Chiliques is a stratovolcano located in the Antofagasta Region of Chile.

Chiliques is capped off by a 500 m wide summit crater, which contains two crater lakes. One of these lakes is found in the northern part and the other east-southeastern part. The volcano is formed by rocks ranging from andesite to dacite; the andesites of the main stratocone building phase contain pyroxene. Together with Tumisa, Leija and Cordón de Puntas Negras it forms a northwest-trending volcano alignment.

The first part of Chiliques to form was a block lava field, which still crops out northeast of the main volcano to a distance of 6.5 km. Lava flows with lengths of up to 10 km then constructed the stratovolcano proper and were later buried by shorter (up to 5 km) lava flows that cover a surface of 16.26 km2 around the summit crater. The Cerro Overo maar northeast of Chiliques is occasionally considered the last phase of Chiliques's activity, and the two have erupted rocks with similar chemical composition but later research suggests that they are unrelated. There is no evidence for historical activity.

Over the years, Chiliques has been monitored from space by ASTER imagery. In 2002, the imagery showed evidence of a temperature anomaly on Chiliques, which occasionally reached a scale of 15 C-change. This temperature anomaly may reflect either thermal events in crater lakes or fumarolic activity, although evidence for the occurrence of either is equivocal. Some of the anomalies were observed in the crater and others on the upper slopes of the volcano. This anomaly lasted only a few months. A subsequent expedition to the crater found no evidence of eruptions nor of any anomalous temperatures in the crater lake. Future eruptions are likely going to be lava flows and only impact the immediate surroundings of the volcano, although larger eruptions may impact the roads around Huaytiquina pass and Socaire.

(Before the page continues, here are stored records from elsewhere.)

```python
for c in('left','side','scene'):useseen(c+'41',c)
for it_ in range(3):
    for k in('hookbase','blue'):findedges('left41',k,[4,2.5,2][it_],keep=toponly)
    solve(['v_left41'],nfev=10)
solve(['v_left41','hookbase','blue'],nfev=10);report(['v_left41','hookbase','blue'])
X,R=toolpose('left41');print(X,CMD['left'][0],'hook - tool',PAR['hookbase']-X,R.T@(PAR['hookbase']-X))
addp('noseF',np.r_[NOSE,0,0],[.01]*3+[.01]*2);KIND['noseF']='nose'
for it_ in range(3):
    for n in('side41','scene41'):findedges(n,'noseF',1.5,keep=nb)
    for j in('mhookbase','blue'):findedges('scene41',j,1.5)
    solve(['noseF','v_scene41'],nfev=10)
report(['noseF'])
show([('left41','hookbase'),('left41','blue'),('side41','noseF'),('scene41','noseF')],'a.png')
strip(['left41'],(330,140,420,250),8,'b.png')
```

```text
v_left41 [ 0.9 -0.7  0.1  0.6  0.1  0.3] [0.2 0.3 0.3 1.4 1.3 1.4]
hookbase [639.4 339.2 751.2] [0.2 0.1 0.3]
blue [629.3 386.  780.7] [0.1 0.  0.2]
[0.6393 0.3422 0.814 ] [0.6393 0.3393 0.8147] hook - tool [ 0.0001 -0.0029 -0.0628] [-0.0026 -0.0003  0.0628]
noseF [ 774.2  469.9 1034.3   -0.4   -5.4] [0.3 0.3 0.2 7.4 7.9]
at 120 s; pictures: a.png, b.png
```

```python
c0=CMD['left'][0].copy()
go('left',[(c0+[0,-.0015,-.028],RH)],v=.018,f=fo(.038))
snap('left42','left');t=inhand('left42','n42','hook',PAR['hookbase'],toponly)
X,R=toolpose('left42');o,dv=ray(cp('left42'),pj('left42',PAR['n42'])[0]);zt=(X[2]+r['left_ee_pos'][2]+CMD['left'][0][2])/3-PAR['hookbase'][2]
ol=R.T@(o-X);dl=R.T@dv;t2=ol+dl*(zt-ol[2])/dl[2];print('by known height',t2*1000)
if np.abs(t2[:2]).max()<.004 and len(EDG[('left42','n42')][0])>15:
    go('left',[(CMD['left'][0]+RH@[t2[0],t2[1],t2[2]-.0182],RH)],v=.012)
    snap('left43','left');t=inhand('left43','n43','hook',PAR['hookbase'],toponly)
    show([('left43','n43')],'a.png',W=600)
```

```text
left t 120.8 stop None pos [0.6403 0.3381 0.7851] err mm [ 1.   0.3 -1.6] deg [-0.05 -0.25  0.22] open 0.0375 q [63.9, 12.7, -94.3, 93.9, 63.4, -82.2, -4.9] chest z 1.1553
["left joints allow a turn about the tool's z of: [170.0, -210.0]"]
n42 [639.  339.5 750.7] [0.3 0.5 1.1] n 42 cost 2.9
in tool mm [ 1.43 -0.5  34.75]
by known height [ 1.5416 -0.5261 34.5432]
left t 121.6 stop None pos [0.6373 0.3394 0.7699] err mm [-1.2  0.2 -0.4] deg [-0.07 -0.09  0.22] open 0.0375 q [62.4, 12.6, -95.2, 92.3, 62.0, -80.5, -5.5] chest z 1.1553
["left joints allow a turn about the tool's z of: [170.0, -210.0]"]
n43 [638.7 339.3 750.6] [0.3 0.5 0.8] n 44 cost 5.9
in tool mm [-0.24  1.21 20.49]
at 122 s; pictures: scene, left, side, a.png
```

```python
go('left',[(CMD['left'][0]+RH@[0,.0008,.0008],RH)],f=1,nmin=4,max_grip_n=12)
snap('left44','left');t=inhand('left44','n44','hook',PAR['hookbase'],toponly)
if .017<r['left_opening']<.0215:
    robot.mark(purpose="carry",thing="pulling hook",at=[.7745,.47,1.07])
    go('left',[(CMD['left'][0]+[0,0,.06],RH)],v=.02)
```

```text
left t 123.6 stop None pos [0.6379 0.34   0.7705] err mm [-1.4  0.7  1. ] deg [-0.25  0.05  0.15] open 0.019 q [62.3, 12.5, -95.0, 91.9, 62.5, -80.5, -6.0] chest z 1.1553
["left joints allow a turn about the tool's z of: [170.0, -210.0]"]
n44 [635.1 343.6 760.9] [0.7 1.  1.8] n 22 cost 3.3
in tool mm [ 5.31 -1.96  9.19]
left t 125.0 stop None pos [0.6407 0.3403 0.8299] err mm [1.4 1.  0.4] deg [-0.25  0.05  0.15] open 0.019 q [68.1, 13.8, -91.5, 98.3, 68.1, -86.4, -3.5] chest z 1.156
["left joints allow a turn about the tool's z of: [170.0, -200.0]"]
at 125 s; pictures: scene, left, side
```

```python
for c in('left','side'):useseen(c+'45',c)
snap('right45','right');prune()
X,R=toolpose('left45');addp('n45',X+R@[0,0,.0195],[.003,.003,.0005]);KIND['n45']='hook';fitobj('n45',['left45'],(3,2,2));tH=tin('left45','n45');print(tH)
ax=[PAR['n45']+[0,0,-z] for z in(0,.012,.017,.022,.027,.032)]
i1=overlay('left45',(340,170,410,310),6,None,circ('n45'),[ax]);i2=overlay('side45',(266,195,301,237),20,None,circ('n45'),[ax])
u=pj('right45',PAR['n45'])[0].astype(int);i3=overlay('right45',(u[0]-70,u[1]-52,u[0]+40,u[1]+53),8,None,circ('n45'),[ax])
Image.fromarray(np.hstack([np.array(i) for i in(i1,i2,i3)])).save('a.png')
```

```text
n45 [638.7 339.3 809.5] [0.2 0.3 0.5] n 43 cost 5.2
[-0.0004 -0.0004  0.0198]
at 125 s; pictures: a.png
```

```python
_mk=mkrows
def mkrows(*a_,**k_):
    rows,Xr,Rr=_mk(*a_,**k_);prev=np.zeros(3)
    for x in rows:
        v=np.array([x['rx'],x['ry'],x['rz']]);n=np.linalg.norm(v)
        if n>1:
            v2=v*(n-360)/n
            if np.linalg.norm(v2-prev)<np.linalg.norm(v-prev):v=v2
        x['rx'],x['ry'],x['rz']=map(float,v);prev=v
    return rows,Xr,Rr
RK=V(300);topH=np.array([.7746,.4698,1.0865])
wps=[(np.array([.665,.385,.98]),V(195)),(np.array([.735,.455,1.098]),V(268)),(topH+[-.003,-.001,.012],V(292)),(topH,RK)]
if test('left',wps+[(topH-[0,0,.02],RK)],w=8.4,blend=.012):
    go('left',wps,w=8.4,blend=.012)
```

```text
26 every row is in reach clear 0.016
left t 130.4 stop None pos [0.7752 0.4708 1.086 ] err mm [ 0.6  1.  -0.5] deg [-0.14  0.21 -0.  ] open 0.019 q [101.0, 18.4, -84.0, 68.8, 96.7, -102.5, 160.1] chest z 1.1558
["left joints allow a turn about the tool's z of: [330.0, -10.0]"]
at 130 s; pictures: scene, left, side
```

Magnetotelluric investigation of the region has shown evidence of a high-conductivity structure underground between Chiliques, Cordón de Puntas Negras and Láscar. This high conductivity zone reaches a depth of 6 km at its southern end, and it might reflect the presence of magma underground.

The lake Laguna Lejia lies north of Chiliques volcano, other parts of the volcano drain into the Salar de Atacama; the volcano forms part of the drainage divide of the salar. A pre-modern route goes up the mountain and aside from the steep slopes and height of the mountain, does not feature any major difficulties.

The town of Socaire is found west of Chiliques, and the volcano has cultural importance to the town, with the volcano being considered the origin of the water for Socaire and part of a cosmological representation together with the neighbouring mountains Tumisa, Lausa, Ipira and Miñiques. Seen from Socaire, the sun rises behind Chiliques during St. Bartholomew's Day; St. Bartholomew is an important saint for the town. Archeological findings made on Chiliques include pottery, a stone room and an elliptical structure in the summit area. Additional platforms and stone structures are found lower on its slopes, and an Incan tambo even farther down. Such archeological sites on mountains are common in Chile, with Licancabur and Cerro Quimal being examples of other mountains with such structures.